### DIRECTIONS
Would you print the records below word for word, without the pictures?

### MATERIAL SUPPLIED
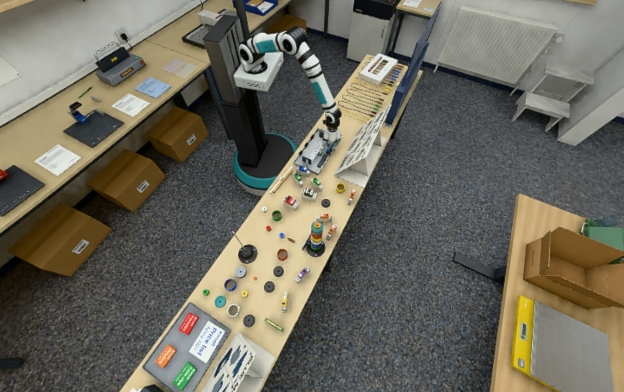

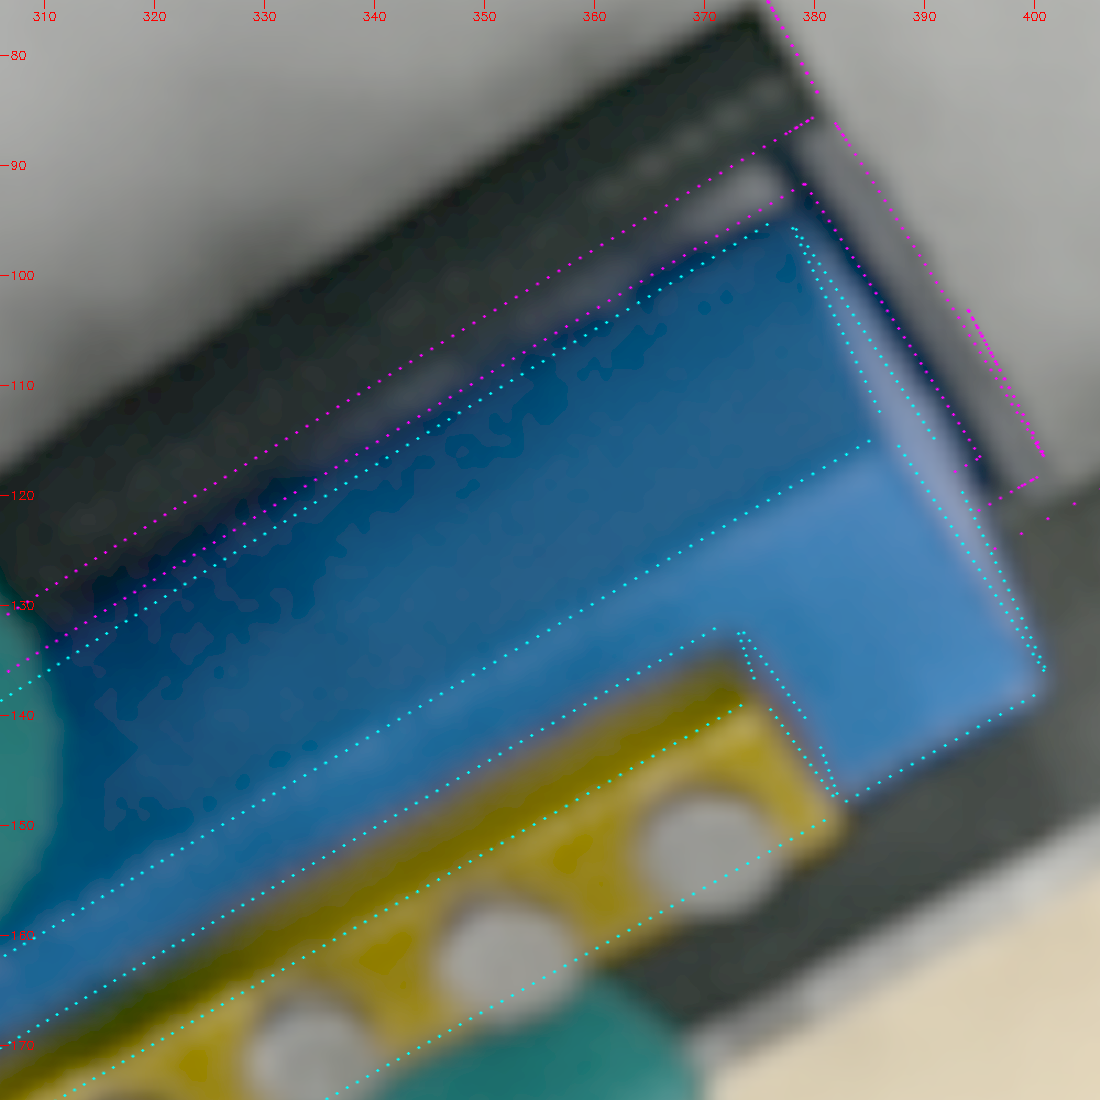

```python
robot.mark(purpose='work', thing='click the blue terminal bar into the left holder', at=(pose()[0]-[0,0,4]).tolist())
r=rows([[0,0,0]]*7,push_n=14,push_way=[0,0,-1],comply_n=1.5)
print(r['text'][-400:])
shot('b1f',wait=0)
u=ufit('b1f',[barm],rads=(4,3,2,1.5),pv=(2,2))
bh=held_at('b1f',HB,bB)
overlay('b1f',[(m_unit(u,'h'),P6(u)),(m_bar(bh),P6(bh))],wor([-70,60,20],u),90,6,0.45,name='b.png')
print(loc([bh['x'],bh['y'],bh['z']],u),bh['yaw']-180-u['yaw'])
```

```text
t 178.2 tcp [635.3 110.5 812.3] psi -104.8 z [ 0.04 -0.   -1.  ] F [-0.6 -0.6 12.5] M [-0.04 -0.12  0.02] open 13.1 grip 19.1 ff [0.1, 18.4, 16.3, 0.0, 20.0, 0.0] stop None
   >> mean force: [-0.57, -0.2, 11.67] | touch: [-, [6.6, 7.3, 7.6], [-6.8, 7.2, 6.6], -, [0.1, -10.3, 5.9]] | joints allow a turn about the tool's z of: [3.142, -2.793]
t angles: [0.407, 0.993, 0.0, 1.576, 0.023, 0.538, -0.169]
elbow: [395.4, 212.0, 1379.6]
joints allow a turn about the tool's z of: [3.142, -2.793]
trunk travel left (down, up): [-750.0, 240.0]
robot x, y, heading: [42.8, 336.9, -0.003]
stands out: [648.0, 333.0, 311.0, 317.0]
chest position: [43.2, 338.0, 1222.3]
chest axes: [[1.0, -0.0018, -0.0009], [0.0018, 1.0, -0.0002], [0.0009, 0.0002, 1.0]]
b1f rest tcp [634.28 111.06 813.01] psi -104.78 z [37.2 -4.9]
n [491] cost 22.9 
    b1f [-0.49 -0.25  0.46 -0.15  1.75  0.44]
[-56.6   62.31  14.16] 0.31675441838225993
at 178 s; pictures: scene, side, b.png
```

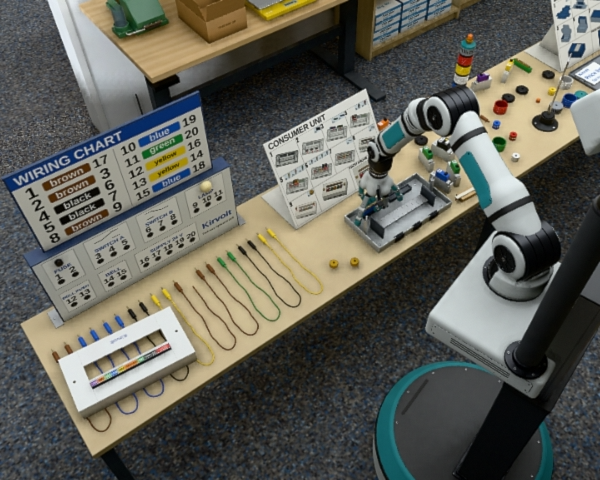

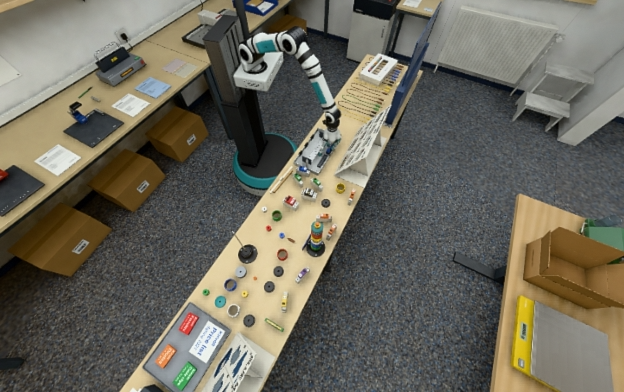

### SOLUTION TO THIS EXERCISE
```python
robot.mark(purpose='work', thing='click the blue terminal bar into the left holder', at=(pose()[0]-[0,0,4]).tolist())
r=rows([[0,0,0]]*7,push_n=14,push_way=[0,0,-1],comply_n=1.5)
print(r['text'][-400:])
shot('b1f',wait=0)
u=ufit('b1f',[barm],rads=(4,3,2,1.5),pv=(2,2))
bh=held_at('b1f',HB,bB)
overlay('b1f',[(m_unit(u,'h'),P6(u)),(m_bar(bh),P6(bh))],wor([-70,60,20],u),90,6,0.45,name='b.png')
print(loc([bh['x'],bh['y'],bh['z']],u),bh['yaw']-180-u['yaw'])
```

```text
t 178.2 tcp [635.3 110.5 812.3] psi -104.8 z [ 0.04 -0.   -1.  ] F [-0.6 -0.6 12.5] M [-0.04 -0.12  0.02] open 13.1 grip 19.1 ff [0.1, 18.4, 16.3, 0.0, 20.0, 0.0] stop None
   >> mean force: [-0.57, -0.2, 11.67] | touch: [-, [6.6, 7.3, 7.6], [-6.8, 7.2, 6.6], -, [0.1, -10.3, 5.9]] | joints allow a turn about the tool's z of: [3.142, -2.793]
t angles: [0.407, 0.993, 0.0, 1.576, 0.023, 0.538, -0.169]
elbow: [395.4, 212.0, 1379.6]
joints allow a turn about the tool's z of: [3.142, -2.793]
trunk travel left (down, up): [-750.0, 240.0]
robot x, y, heading: [42.8, 336.9, -0.003]
stands out: [648.0, 333.0, 311.0, 317.0]
chest position: [43.2, 338.0, 1222.3]
chest axes: [[1.0, -0.0018, -0.0009], [0.0018, 1.0, -0.0002], [0.0009, 0.0002, 1.0]]
b1f rest tcp [634.28 111.06 813.01] psi -104.78 z [37.2 -4.9]
n [491] cost 22.9 
    b1f [-0.49 -0.25  0.46 -0.15  1.75  0.44]
[-56.6   62.31  14.16] 0.31675441838225993
at 178 s; pictures: scene, side, b.png
```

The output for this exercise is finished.